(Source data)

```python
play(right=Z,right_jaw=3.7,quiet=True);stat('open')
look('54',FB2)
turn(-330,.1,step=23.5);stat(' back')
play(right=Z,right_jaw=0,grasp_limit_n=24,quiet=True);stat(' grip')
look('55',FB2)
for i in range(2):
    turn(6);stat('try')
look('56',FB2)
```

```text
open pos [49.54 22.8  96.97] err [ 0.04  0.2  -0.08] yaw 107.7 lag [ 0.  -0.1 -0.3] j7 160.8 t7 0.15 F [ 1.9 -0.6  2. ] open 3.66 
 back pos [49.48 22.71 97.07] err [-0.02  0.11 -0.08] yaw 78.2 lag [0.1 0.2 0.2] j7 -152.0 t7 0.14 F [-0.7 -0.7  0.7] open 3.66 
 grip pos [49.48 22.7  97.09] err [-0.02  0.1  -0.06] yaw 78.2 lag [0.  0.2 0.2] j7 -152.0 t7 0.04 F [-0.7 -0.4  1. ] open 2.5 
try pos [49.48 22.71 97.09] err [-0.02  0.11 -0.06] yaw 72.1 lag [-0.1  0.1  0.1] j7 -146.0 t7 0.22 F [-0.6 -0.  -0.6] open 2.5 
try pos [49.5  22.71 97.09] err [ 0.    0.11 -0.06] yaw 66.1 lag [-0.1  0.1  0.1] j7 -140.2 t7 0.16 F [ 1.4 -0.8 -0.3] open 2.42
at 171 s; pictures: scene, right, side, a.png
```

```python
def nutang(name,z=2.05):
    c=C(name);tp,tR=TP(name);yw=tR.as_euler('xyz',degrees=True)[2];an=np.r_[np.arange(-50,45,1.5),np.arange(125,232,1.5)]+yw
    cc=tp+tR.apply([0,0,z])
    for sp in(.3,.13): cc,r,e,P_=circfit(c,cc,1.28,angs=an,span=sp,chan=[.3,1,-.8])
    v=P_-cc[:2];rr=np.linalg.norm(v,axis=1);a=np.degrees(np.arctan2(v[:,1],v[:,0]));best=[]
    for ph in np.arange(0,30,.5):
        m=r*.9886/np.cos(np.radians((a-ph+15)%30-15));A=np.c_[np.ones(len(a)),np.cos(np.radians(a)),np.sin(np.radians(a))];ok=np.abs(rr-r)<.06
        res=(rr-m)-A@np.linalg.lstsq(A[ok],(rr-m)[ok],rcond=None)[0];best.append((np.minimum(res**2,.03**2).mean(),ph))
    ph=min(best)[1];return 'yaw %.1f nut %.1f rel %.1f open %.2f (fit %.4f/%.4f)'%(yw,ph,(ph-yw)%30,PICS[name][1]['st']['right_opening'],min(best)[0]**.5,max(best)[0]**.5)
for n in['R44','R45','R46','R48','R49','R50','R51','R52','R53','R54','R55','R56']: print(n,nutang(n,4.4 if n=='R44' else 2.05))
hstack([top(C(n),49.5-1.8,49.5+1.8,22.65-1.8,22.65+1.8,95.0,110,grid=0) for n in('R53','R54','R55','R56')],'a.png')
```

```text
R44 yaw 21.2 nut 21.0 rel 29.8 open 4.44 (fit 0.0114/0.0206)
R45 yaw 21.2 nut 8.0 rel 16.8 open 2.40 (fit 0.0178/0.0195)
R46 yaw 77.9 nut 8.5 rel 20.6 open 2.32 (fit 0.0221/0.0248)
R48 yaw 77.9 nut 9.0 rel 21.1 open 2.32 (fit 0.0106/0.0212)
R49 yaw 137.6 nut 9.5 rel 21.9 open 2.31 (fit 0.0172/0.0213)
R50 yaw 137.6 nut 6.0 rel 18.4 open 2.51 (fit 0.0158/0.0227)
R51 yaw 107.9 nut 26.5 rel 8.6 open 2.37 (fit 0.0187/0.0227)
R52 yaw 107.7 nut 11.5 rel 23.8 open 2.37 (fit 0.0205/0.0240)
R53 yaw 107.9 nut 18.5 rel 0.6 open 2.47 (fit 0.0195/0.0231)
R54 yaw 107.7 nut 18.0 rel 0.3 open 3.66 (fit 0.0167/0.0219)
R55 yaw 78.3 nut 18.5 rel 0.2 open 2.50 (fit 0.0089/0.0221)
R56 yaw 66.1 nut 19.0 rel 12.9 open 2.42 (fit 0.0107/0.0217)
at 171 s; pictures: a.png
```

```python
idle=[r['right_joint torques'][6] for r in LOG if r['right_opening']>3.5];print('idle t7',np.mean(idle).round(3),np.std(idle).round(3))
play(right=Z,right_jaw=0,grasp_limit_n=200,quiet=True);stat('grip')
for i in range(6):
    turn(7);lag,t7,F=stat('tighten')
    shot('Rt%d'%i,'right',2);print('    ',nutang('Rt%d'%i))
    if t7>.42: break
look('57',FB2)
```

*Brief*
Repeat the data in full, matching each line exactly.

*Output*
```python
play(right=Z,right_jaw=3.7,quiet=True);stat('open')
look('54',FB2)
turn(-330,.1,step=23.5);stat(' back')
play(right=Z,right_jaw=0,grasp_limit_n=24,quiet=True);stat(' grip')
look('55',FB2)
for i in range(2):
    turn(6);stat('try')
look('56',FB2)
```

```text
open pos [49.54 22.8  96.97] err [ 0.04  0.2  -0.08] yaw 107.7 lag [ 0.  -0.1 -0.3] j7 160.8 t7 0.15 F [ 1.9 -0.6  2. ] open 3.66 
 back pos [49.48 22.71 97.07] err [-0.02  0.11 -0.08] yaw 78.2 lag [0.1 0.2 0.2] j7 -152.0 t7 0.14 F [-0.7 -0.7  0.7] open 3.66 
 grip pos [49.48 22.7  97.09] err [-0.02  0.1  -0.06] yaw 78.2 lag [0.  0.2 0.2] j7 -152.0 t7 0.04 F [-0.7 -0.4  1. ] open 2.5 
try pos [49.48 22.71 97.09] err [-0.02  0.11 -0.06] yaw 72.1 lag [-0.1  0.1  0.1] j7 -146.0 t7 0.22 F [-0.6 -0.  -0.6] open 2.5 
try pos [49.5  22.71 97.09] err [ 0.    0.11 -0.06] yaw 66.1 lag [-0.1  0.1  0.1] j7 -140.2 t7 0.16 F [ 1.4 -0.8 -0.3] open 2.42
at 171 s; pictures: scene, right, side, a.png
```

```python
def nutang(name,z=2.05):
    c=C(name);tp,tR=TP(name);yw=tR.as_euler('xyz',degrees=True)[2];an=np.r_[np.arange(-50,45,1.5),np.arange(125,232,1.5)]+yw
    cc=tp+tR.apply([0,0,z])
    for sp in(.3,.13): cc,r,e,P_=circfit(c,cc,1.28,angs=an,span=sp,chan=[.3,1,-.8])
    v=P_-cc[:2];rr=np.linalg.norm(v,axis=1);a=np.degrees(np.arctan2(v[:,1],v[:,0]));best=[]
    for ph in np.arange(0,30,.5):
        m=r*.9886/np.cos(np.radians((a-ph+15)%30-15));A=np.c_[np.ones(len(a)),np.cos(np.radians(a)),np.sin(np.radians(a))];ok=np.abs(rr-r)<.06
        res=(rr-m)-A@np.linalg.lstsq(A[ok],(rr-m)[ok],rcond=None)[0];best.append((np.minimum(res**2,.03**2).mean(),ph))
    ph=min(best)[1];return 'yaw %.1f nut %.1f rel %.1f open %.2f (fit %.4f/%.4f)'%(yw,ph,(ph-yw)%30,PICS[name][1]['st']['right_opening'],min(best)[0]**.5,max(best)[0]**.5)
for n in['R44','R45','R46','R48','R49','R50','R51','R52','R53','R54','R55','R56']: print(n,nutang(n,4.4 if n=='R44' else 2.05))
hstack([top(C(n),49.5-1.8,49.5+1.8,22.65-1.8,22.65+1.8,95.0,110,grid=0) for n in('R53','R54','R55','R56')],'a.png')
```

```text
R44 yaw 21.2 nut 21.0 rel 29.8 open 4.44 (fit 0.0114/0.0206)
R45 yaw 21.2 nut 8.0 rel 16.8 open 2.40 (fit 0.0178/0.0195)
R46 yaw 77.9 nut 8.5 rel 20.6 open 2.32 (fit 0.0221/0.0248)
R48 yaw 77.9 nut 9.0 rel 21.1 open 2.32 (fit 0.0106/0.0212)
R49 yaw 137.6 nut 9.5 rel 21.9 open 2.31 (fit 0.0172/0.0213)
R50 yaw 137.6 nut 6.0 rel 18.4 open 2.51 (fit 0.0158/0.0227)
R51 yaw 107.9 nut 26.5 rel 8.6 open 2.37 (fit 0.0187/0.0227)
R52 yaw 107.7 nut 11.5 rel 23.8 open 2.37 (fit 0.0205/0.0240)
R53 yaw 107.9 nut 18.5 rel 0.6 open 2.47 (fit 0.0195/0.0231)
R54 yaw 107.7 nut 18.0 rel 0.3 open 3.66 (fit 0.0167/0.0219)
R55 yaw 78.3 nut 18.5 rel 0.2 open 2.50 (fit 0.0089/0.0221)
R56 yaw 66.1 nut 19.0 rel 12.9 open 2.42 (fit 0.0107/0.0217)
at 171 s; pictures: a.png
```

```python
idle=[r['right_joint torques'][6] for r in LOG if r['right_opening']>3.5];print('idle t7',np.mean(idle).round(3),np.std(idle).round(3))
play(right=Z,right_jaw=0,grasp_limit_n=200,quiet=True);stat('grip')
for i in range(6):
    turn(7);lag,t7,F=stat('tighten')
    shot('Rt%d'%i,'right',2);print('    ',nutang('Rt%d'%i))
    if t7>.42: break
look('57',FB2)
```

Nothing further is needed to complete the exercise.